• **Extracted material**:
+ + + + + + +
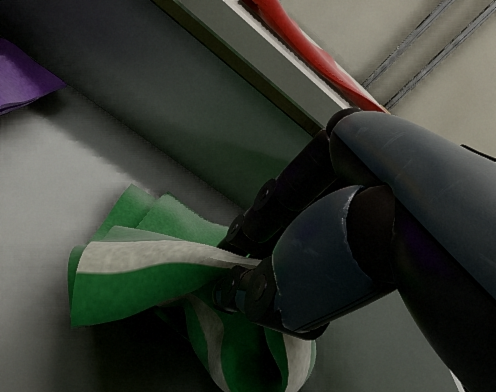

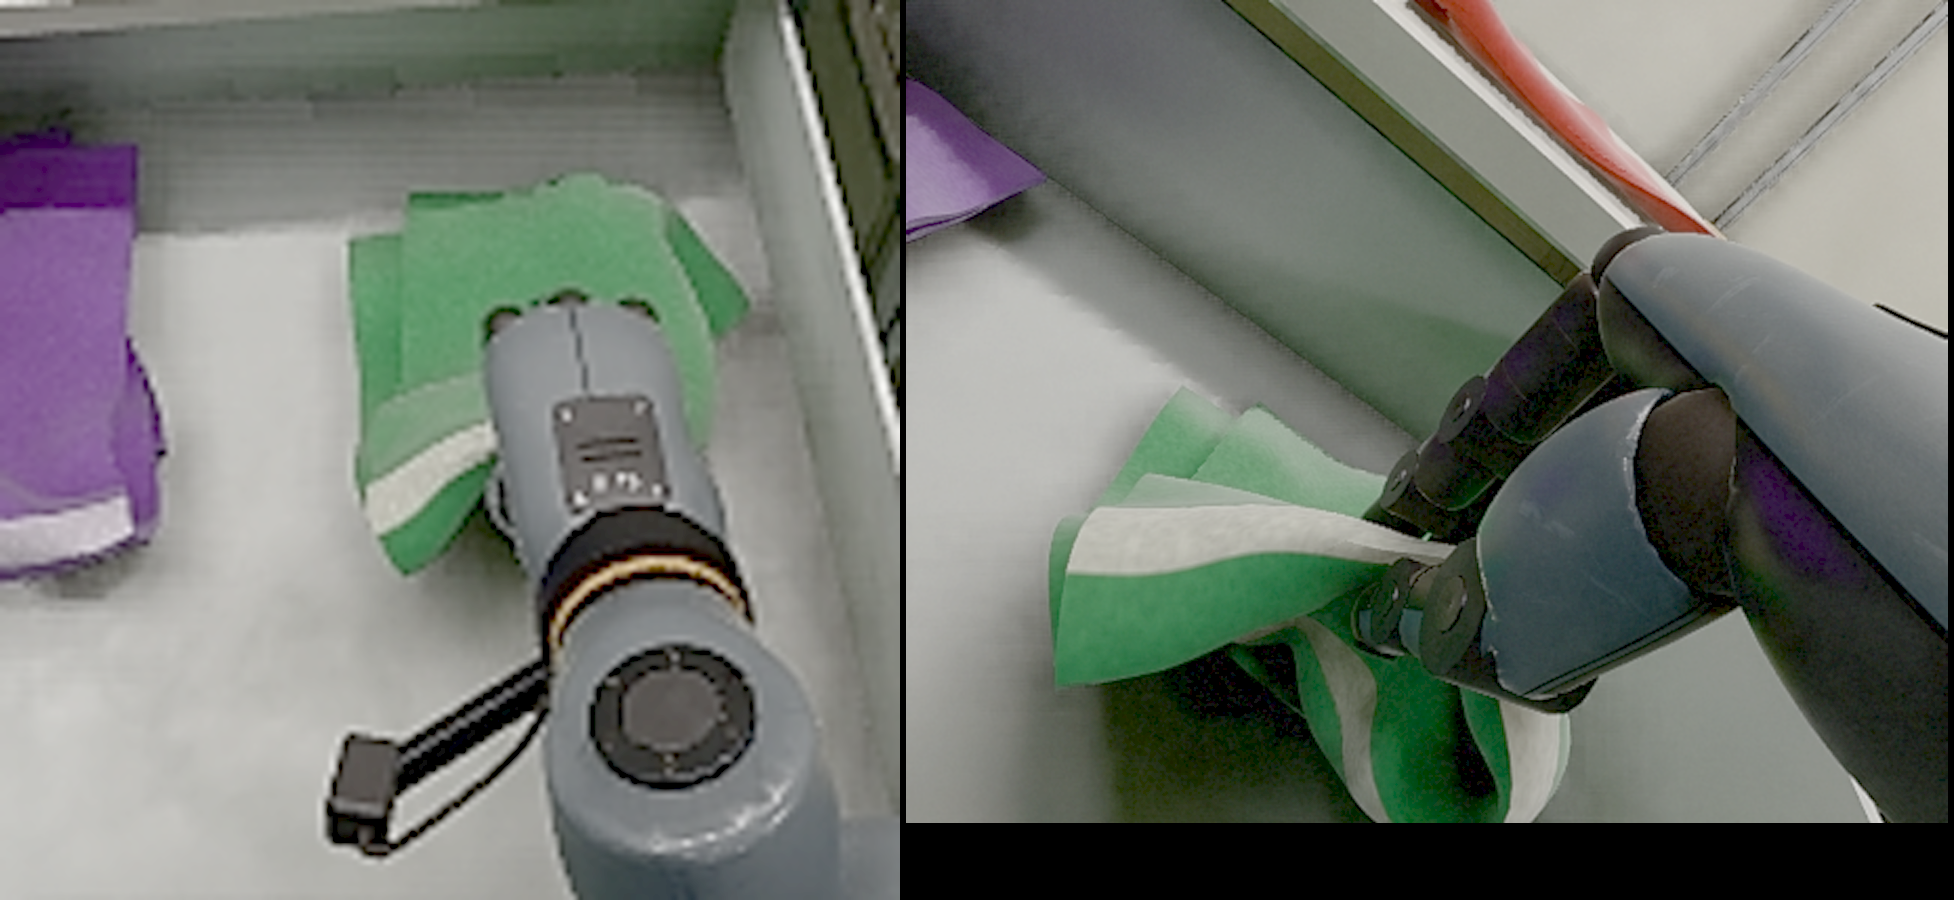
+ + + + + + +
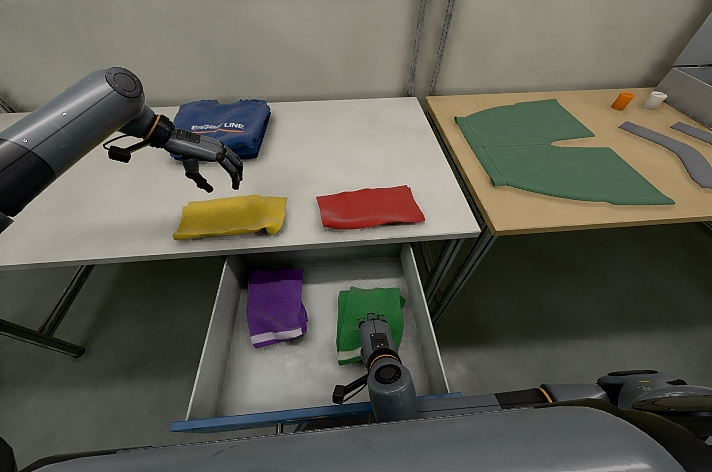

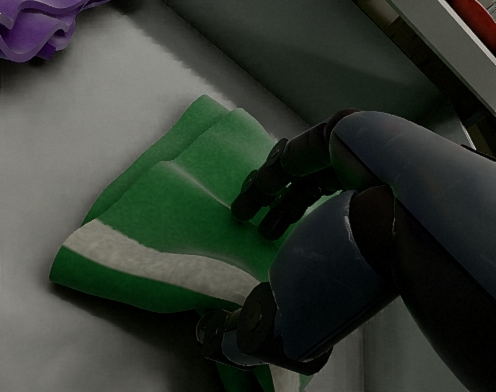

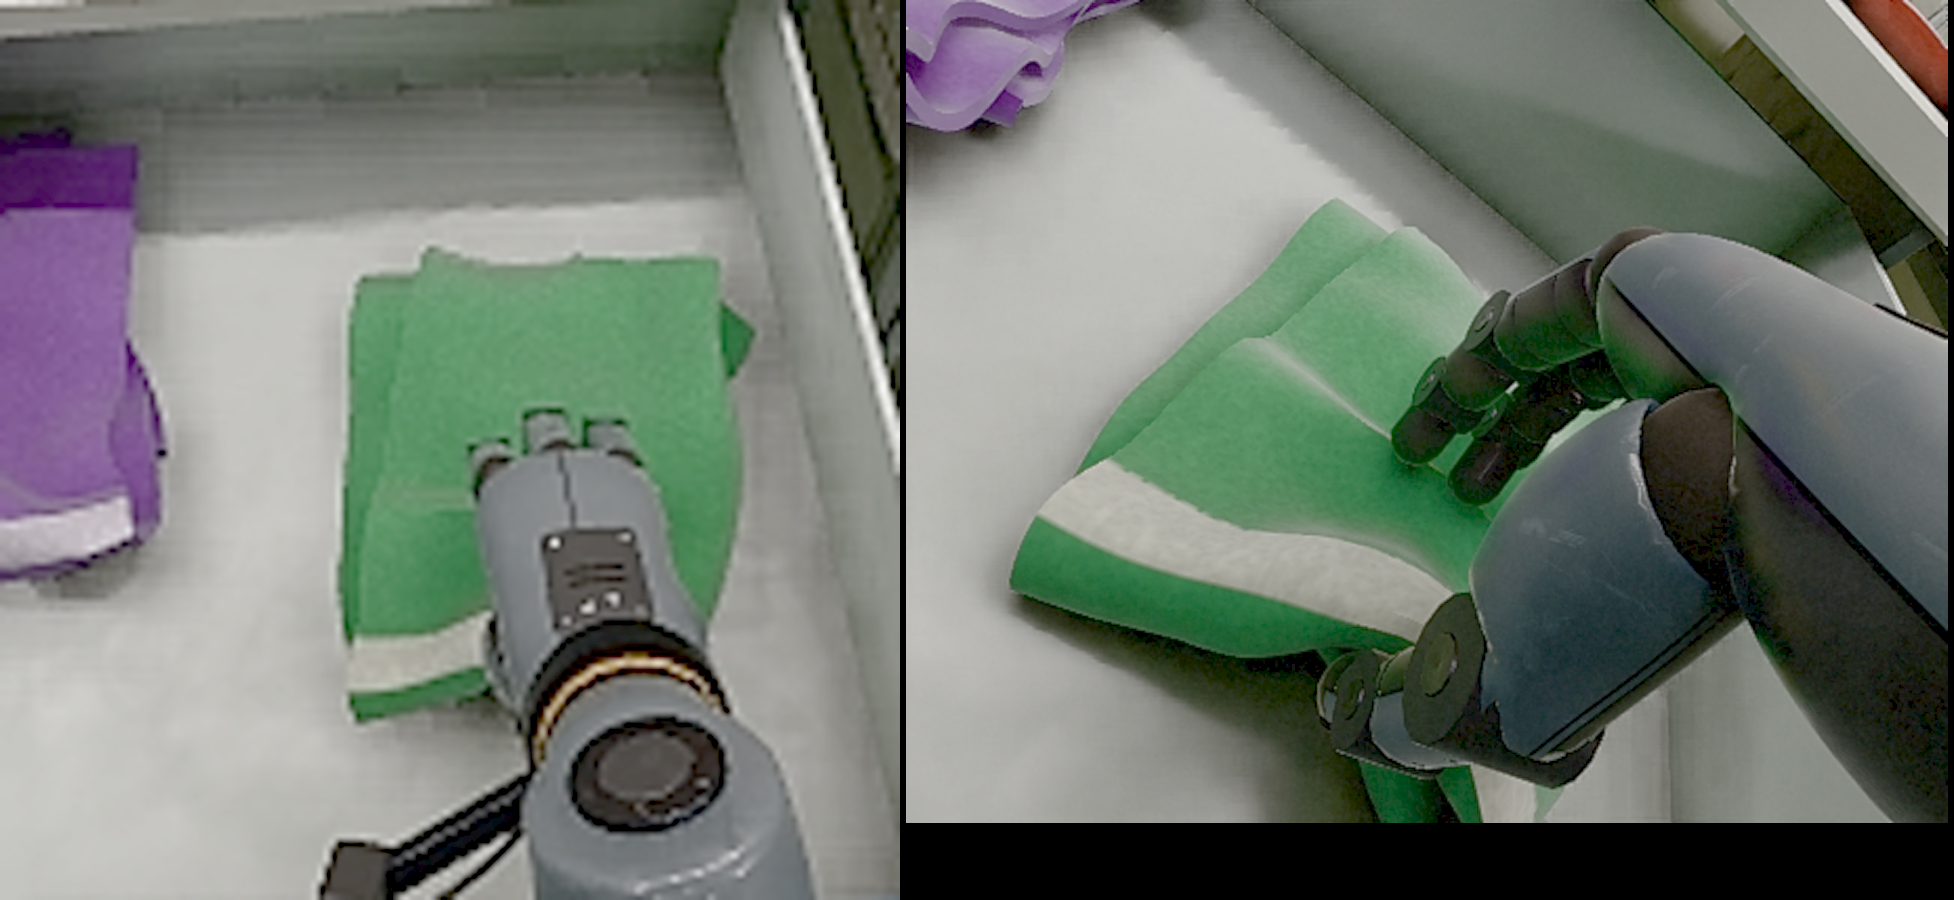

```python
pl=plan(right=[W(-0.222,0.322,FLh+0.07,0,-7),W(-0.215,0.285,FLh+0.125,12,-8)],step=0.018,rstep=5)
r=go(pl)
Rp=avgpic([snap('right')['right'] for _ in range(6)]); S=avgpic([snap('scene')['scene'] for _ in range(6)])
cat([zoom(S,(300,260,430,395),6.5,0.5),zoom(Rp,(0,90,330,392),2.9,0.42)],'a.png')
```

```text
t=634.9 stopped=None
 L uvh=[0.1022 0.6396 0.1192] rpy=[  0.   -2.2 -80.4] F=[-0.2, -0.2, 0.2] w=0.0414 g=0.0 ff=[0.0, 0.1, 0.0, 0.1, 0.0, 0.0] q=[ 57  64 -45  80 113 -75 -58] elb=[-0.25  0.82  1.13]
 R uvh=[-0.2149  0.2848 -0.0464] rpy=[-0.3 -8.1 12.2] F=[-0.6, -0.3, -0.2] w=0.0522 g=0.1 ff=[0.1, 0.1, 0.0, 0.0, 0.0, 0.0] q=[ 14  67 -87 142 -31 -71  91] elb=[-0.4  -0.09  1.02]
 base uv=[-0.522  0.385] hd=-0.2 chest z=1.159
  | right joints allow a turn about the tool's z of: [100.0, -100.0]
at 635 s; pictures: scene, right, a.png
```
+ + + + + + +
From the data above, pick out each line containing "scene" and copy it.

Rp=avgpic([snap('right')['right'] for _ in range(6)]); S=avgpic([snap('scene')['scene'] for _ in range(6)])
at 635 s; pictures: scene, right, a.png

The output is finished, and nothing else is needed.